Sustenta o recorrente que tem o direito de optar por não deduzir PIC no prazo previsto no artº 77º, nº 2 do CPP e, ao contrário, fazê-lo nos termos dos artsº 77º, nº 1 e 284, nº 1 do CPP, na qualidade de assistente, pelo que, quando notificado da acusação pública, entendeu requerer a sua constituição como assistente para, nessa qualidade, vir a deduzir acusação particular e, simultaneamente, deduzir PIC.

Não tem razão o recorrente.

Logo que, no decurso do inquérito, tomarem conhecimento da existência de eventuais lesados, as autoridades judiciárias e os órgãos de polícia criminal devem informá-los da possibilidade de deduzirem pedido de indemnização civil em processo penal e das formalidades a observar (artº 75 do CPP). Este preceito – art 75º coloca os interessados em indemnização civil a par dos direitos que lhe assistem no âmbito do processo penal e da forma como os podem exerce.

O artº 74 do CPP consagra três regras fundamentais: a legitimidade para a dedução do pedido de indemnização cível; amplitude da intervenção processual do lesado e posição processual dos demandados e intervenientes.

No que aqui interessa temos o nº 1 do artº 74 que estipula que “O pedido de indemnização civil é deduzido pelo lesado, entendendo-se como tal a pessoa que sofreu danos ocasionados pelo crime, ainda que se não tenha constituído ou não possa constituir-se assistente”.

Portanto, daqui se retira que a legitimidade para a dedução do pedido de indemnização civil depende, apenas, da existência e do conhecimento de um lesado e não já da existência do sujeito processual assistente.

Aliás é de notar que se o lesado for também assistente, poderá intervir no campo processual penal, mas na qualidade de assistente e não de lesado.

No caso vertente, estamos perante crimes de natureza semi-pública em que, portanto, não é obrigatória a constituição de assistente para o exercício da acção penal.

Por seu lado o artº 77 dispõe:

1. “Quando apresentado pelo Ministério Público ou pelo assistente, o pedido é deduzido na acusação ou, em requerimento articulado, no prazo em que esta deve ser formulada”.

(Portanto, quando o pedido de indemnização civil em processo penal é deduzido pelo Mº Pº ou pelo assistente, como tal já constituído deve sê-lo na própria acusação ou, em requerimento articulado, no prazo em que esta deve ser formulada.

2. “O lesado que tiver manifestado o propósito de deduzir pedido de indemnização civil, nos termos do nº 2 do artº 75º, é notificado do despacho de acusação, ou, não o havendo, do despacho de pronúncia, se a ele houver lugar, para, querendo, deduzir, pedido, em requerimento articulado, no prazo de 20 dias”.

No caso “sub júdice” o recorrente manifestou o propósito de deduzir pedido de indemnização civil.

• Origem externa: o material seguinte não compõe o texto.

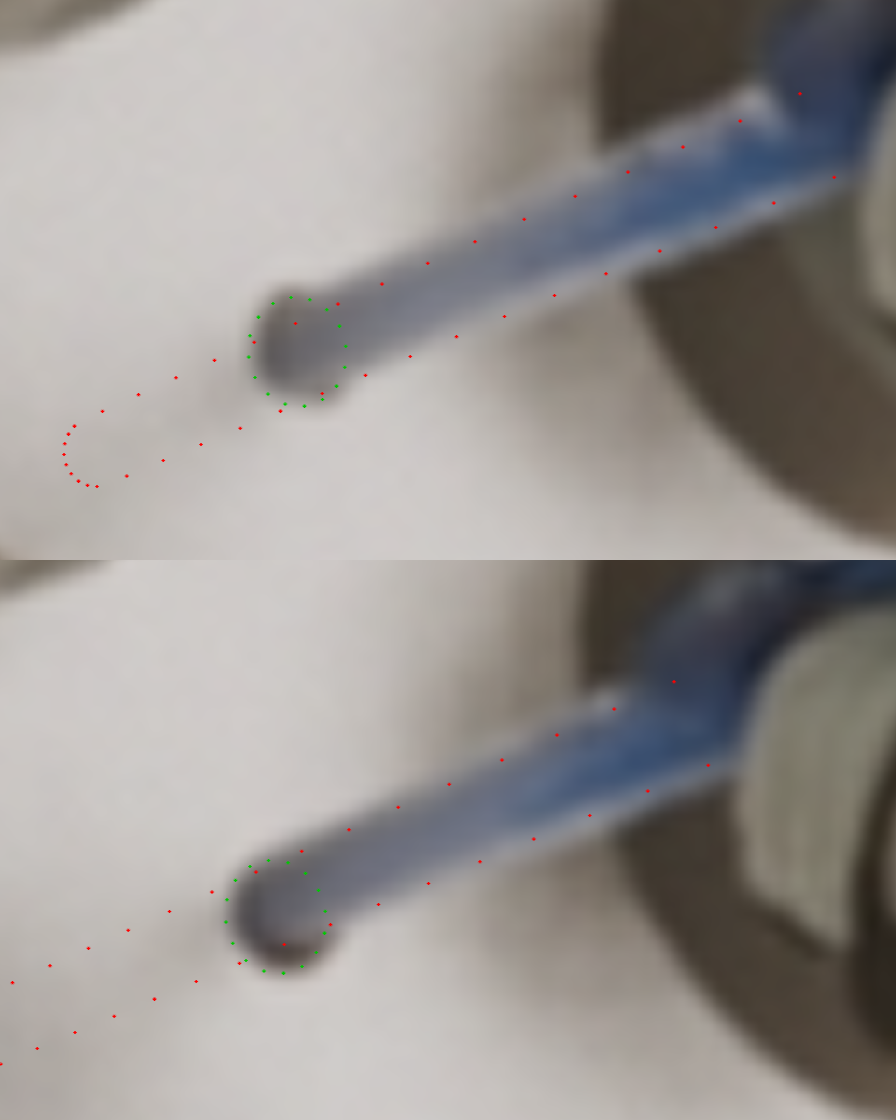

Assim, foi devidamente notificado do despacho de acusação e, para, querendo, deduzir pedido de indemnização civil no prazo de 20 dias – em 26/01/2009.

O recorrente só em 2/02/2009 é que requereu a sua constituição como assistente. Foi admitido a intervir nessa qualidade a 1/04/2009.

O recorrente, ao ser admitido como assistente tem que aceitar o processo no estado em que está, obedecendo aos prazos impostos por lei, não os tentando moldar á sua medida.

Considerando a data da notificação da acusação 26/01/2009 e a da apresentação em juízo do pedido de indemnização civil – 22/04/2009 temos que concluir que há muito se encontrava ultrapassado o prazo de 20 dias estipulados por lei.

Assim bem andou a Sra Juiz ao não admitir o pedido de indemnização civil.

Termos em que se nega provimento ao recurso.

Custas pelo recorrente fixando-se a taxa de justiça em 6 ucs.